L’estrazione di Bitcoin (BTC) è diventata un’industria multimiliardaria. Piscine, produttori e aziende agricole contribuiscono alla crescita e alla professionalizzazione dello spazio. Le società di servizi finanziari portano prodotti di livello istituzionale e capitali che aumentano la liquidità per i maggiori operatori.

Esiste una fondamentale carenza di dollari statunitensi disponibili rispetto alla domanda complessiva quando il settore incontra determinate condizioni di mercato. La carenza di dollari è uno dei fattori che contribuiscono alla volatilità dei mercati.

Proprio come i produttori di materie prime tradizionali, i minatori di Bitcoin diventeranno probabilmente grandi utenti di derivati, sia che si tratti di futures per bloccare i prezzi o di opzioni per proteggersi dalle perdite. Chiunque abbia un’attività con un flusso di cassa relativamente prevedibile avrà appetito per l’accesso al debito al fine di ridurre i requisiti di capitale necessari per finanziare la propria crescita.

Per i minatori di Bitcoin, non è diverso.

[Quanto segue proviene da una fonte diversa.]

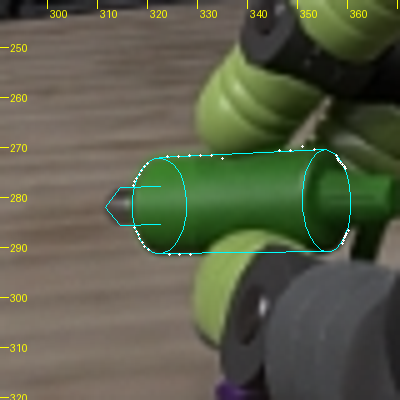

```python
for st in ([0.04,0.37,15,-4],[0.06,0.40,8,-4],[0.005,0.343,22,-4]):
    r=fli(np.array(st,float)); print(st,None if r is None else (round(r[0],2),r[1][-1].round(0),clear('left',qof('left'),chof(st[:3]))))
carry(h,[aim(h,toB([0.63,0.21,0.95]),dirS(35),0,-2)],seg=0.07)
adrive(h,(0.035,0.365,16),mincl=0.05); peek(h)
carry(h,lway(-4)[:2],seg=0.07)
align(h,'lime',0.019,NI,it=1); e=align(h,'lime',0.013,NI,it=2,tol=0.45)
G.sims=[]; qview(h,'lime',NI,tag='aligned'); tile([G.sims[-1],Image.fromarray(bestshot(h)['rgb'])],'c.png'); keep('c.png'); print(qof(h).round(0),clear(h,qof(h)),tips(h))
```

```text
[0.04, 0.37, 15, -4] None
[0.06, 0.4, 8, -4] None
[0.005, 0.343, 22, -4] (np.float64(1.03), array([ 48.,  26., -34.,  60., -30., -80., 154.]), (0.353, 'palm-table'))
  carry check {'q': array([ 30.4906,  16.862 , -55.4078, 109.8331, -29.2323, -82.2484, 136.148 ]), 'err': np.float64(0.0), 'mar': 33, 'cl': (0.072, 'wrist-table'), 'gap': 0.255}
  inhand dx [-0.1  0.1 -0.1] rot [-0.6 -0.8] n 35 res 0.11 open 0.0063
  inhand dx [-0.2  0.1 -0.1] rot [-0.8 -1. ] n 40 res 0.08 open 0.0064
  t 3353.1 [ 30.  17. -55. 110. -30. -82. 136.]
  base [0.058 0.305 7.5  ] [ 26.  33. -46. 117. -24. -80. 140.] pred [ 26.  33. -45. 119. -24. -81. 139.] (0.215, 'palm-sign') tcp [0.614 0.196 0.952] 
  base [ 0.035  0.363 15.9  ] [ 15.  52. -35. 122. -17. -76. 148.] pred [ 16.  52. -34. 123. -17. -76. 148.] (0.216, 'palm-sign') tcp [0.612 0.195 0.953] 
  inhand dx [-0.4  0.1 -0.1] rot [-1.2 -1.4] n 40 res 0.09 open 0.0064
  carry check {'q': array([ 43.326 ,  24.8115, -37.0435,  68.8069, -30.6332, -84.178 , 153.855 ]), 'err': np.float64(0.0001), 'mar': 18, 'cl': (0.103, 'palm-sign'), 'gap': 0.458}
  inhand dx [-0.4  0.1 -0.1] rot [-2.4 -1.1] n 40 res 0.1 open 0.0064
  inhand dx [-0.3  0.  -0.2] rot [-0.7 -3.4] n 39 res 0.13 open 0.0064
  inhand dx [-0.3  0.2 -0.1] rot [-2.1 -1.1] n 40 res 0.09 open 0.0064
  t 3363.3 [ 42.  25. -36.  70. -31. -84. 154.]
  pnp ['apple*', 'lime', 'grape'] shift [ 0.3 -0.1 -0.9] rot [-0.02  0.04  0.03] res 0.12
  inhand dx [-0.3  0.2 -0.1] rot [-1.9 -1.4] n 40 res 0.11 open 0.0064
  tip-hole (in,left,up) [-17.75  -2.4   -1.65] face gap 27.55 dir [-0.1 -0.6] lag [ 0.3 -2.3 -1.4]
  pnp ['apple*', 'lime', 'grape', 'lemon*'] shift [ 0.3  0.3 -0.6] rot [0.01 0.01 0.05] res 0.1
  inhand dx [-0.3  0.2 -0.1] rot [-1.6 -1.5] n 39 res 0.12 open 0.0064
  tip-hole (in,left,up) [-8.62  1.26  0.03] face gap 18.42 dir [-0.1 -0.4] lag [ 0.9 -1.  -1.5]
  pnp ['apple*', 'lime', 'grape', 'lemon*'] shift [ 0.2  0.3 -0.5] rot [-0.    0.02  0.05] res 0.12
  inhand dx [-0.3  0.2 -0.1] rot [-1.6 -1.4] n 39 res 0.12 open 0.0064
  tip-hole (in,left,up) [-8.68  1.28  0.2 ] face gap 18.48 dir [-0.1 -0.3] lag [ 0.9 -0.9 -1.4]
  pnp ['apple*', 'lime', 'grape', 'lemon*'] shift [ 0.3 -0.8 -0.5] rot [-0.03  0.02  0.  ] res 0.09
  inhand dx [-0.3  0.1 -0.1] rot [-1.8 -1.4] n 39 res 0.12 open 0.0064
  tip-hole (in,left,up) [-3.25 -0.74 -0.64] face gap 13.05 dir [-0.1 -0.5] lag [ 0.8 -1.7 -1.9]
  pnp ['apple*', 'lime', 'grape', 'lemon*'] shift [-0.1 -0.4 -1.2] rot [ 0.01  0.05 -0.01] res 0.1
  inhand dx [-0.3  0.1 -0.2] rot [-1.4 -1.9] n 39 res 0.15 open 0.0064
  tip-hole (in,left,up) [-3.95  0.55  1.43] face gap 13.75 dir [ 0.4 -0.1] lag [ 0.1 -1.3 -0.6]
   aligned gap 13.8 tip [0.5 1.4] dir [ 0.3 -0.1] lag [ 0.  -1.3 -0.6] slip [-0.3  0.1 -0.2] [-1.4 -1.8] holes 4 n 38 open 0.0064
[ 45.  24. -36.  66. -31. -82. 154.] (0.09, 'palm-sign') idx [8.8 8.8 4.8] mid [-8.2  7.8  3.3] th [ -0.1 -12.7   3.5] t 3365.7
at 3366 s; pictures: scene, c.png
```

Fondamentalmente, i mercati dei prestiti Bitcoin sono stati supportati dalla proliferazione di derivati ​​crittografici – attraverso swap e futures BTC / USD – con cui le persone sono ora in grado di fare trading. Il trading di derivati ​​genera un tasso di interesse implicito su BTC, con il quale i miner e altre parti possono utilizzare per prendere in prestito BTC contro USD, o viceversa.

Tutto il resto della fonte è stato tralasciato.